I didn't have time to the third algorithm in detail or to test its running time, but we did manage to run one test for 100,000 values that took less than 0.1 seconds to run. The final algorithm is linear, meaning that the growth function is n.

I had written the code to report the time the algorithm took as well as a count of how many times the most frequently executed statement was executed.

• With the first algorithm, we were able to see that it got very expensive very quickly. It turns out it is an O(n³) algorithm. We saw that going from 1000 items to 2000 items (n to 2n) caused the time to increase by a factor that was pretty close to 8 (2³). We saw a similar increase in the number of times the most frequently executed statement was executed. In going to 3000 (n versus 3n) the time increased by more than the predicted factor of 27, but there are many reasons why that might have happened (not least of which is that these are approximations in the first place). If I had more time to explore this we could have collected more data, but the point is that we would see, in general, that time increases as the cube of the size of the input, as does the count of the most frequently executed statement.
• We had to comment out the call on the first algorithm to be able to get meaningful data for the second algorithm. We compared results for 25 thousand numbers versus 50 thousand numbers and saw that both the time and the line count increased by a factor very close to 4. This is an O(n²) algorithm, so that's what we would expect (having input go from n to 2n causes time to go from t to 4t because 2² is 4).
• We commented out the call on the second algorithm as well to see how the third algorithm performed. It is so fast that we almost couldn't get meaningful data. Finally when we asked it to use a list of 10 million values it slowed down enough that we could get a meaningful time. The final algorithm runs in O(n) time and we saw that the line count was very well behaved (always equal to n, the size of the array).

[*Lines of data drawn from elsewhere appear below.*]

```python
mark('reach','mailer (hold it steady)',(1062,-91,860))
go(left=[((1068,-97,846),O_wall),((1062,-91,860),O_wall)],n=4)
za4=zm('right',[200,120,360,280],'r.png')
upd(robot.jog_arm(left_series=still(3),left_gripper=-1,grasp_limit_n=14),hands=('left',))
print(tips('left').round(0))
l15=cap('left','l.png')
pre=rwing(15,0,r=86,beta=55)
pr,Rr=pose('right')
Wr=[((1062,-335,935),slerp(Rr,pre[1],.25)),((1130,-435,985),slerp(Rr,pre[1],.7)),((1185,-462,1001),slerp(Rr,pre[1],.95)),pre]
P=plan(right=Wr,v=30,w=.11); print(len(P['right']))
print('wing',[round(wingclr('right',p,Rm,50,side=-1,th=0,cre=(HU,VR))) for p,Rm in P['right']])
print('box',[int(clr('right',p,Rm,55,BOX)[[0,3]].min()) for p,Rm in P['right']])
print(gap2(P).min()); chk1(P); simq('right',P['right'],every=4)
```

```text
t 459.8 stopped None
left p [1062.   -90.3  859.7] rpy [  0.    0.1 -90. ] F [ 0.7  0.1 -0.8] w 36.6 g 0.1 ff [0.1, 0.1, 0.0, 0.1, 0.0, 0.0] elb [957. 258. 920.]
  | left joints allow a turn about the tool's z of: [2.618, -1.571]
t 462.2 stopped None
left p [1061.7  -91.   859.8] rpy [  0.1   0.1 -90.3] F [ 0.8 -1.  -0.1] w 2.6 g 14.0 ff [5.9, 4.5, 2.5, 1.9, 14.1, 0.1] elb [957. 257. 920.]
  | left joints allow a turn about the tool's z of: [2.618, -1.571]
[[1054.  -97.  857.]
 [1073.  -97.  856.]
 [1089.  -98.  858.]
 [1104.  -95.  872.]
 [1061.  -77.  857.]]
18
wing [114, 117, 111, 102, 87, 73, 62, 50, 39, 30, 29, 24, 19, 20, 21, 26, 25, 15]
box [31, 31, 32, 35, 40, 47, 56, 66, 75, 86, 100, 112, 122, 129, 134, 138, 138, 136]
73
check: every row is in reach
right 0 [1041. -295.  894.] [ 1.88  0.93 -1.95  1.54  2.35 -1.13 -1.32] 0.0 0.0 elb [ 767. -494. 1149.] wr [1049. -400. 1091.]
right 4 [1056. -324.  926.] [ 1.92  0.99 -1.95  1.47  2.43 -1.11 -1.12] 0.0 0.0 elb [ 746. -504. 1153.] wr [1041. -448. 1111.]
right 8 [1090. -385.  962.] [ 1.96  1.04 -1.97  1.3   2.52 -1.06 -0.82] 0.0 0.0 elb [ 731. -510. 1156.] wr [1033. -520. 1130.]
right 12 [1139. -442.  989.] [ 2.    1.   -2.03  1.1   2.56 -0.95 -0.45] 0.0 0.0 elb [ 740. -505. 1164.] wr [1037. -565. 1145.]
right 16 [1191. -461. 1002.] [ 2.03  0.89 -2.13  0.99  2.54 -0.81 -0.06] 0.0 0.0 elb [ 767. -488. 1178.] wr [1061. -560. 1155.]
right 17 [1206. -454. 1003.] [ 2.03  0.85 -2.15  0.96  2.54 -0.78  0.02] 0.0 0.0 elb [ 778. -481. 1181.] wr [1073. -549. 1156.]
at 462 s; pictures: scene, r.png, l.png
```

I pointed out that I see a lot of undergraduates who obsess about efficiency and I think that in general it's a waste of their time. Many computer scientists have commented that premature optimization is counterproductive. Don Knuth has said that "Premature optimization is the root of all evil." The key is to focus your attention where you can get real benefit. The analogy I'd make is that if you found that a jet airplane weighed too much, you might decide to put the pilot on a diet. While it's true that in some sense every little bit helps, you're not going to make much progress by trying to slim down the pilot when the plane and its passengers and cargo weigh so much more than the pilot. I see lots of undergraduates putting the pilot on a diet while ignoring much more important details.

In the case of our three algorithms from Monday, I think some people would choose the first or second approach and would torture themselves to get it to run as quickly as possible. But the real breakthrough comes from choosing the third approach that had a much better growth rate than the other two.

We'll pick up with this example in Friday's lecture when we discuss more about complexity.